The Johnson years showed there are enough ministers prepared to trade propriety for power. It would surely be naive to expect the cabinet secretary to act contrary to the advice of a political master. The comptroller and auditor general must ensure that money is spent in accordance with the will of parliament, but this official is outranked by the chancellor of the Exchequer, as is the governor of the Bank of England. We might look, in desperation, to the speaker and the clerks of the House, or perhaps the chief of the defence staff. In reality, none of them would have an obvious mandate to act. It is hard to imagine Lindsay Hoyle emulating William Lenthall, who in 1642 stood in defence of the five members of the House that King Charles I was seeking to arrest.

At the apex of constitutional theory stands Charles III, although the last time a British monarch used the reserve power to dismiss a prime minister was in 1834. If an election were widely thought to have been illegitimate, the immediate question would be how the king would react.
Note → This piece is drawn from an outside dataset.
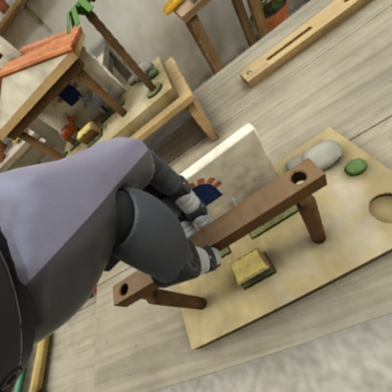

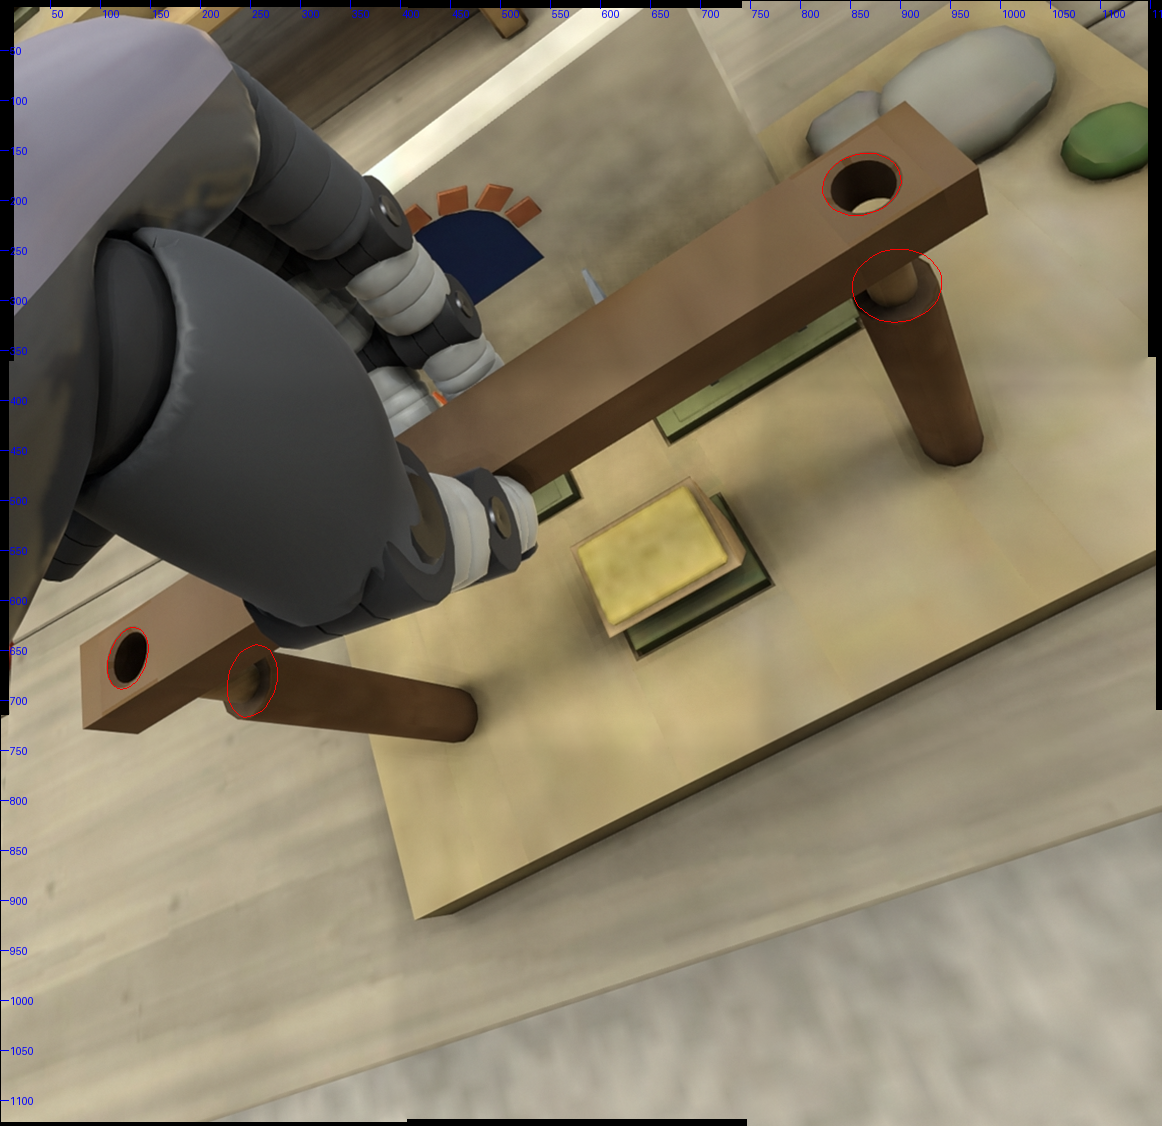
If the prime minister were refusing to relinquish power, the king could, in theory, use his power to dissolve parliament and trigger another general election. In the fevered atmosphere of the moment, this might look like the ultimate establishment stitch-up.

One obvious way to fix an unwritten constitution is to write it down. But there is no reason to suppose that a determined populist would be bound by a constitutional document. The Democratic party in the US tried to arrest Trump’s first term by using quasi-judicial processes, such as the investigation conducted by special counsel Robert Mueller. It didn’t work, because a state operates more on tacit understandings than on appeals to constitutional procedure. In How Democracies Die, Steven Levitsky and Daniel Ziblatt show that American politics works in large part on “forbearance”—the ethos of integrity in which due process is observed. If Farage and other populists do not play by those rules, much as Trump did not play by those rules, what can be done?

When the tacit laws do not operate, there is no option other than to use formal power—the most effective of which is the law. The UK Supreme Court did, after all, force Johnson to desist in his attempted prorogation of parliament. It may be too that, in the exhausting encounter between the US president and the rules of the republic, the constitution holds. But we would be wise to be ready. Hennessy and Blick call for a commission on the UK constitution, to examine the options in advance of such a moment. That seems a sensible move.

In the meantime, therefore, it would make sense for politicians to do something that does not come naturally, and cooperate with the other parties. Politics is a rivalrous trade, and the Tories loom like the enemy to Labour and vice versa. Yet the day might soon come when their differences seem trivial. Neither party should be tempted to cooperate with the extremist prime minister, but they ought to be ready to cooperate with one another. We might one day need a government of the national constitution.

By refusing to comply with democratic norms, by refusing to accede to court verdicts, by taking the fight to free institutions such as universities, a figure like Farage, drunk on his own power, could test the British constitution to its limits.

Yet there is another danger: the second coming of a politician we know already to be a constitutional vandal. Farage’s influence might yet be seen to its greatest effect through Johnson who, with the Reform leader at his back, might be the real danger in a combination of populist arrogance with the historic weight of an established party. As the former prime minister passes his partial retirement in isolation somewhere near Didcot, we can be ready for the day that some rough beast, its hour come back at last, is slouching towards Westminster to be reborn.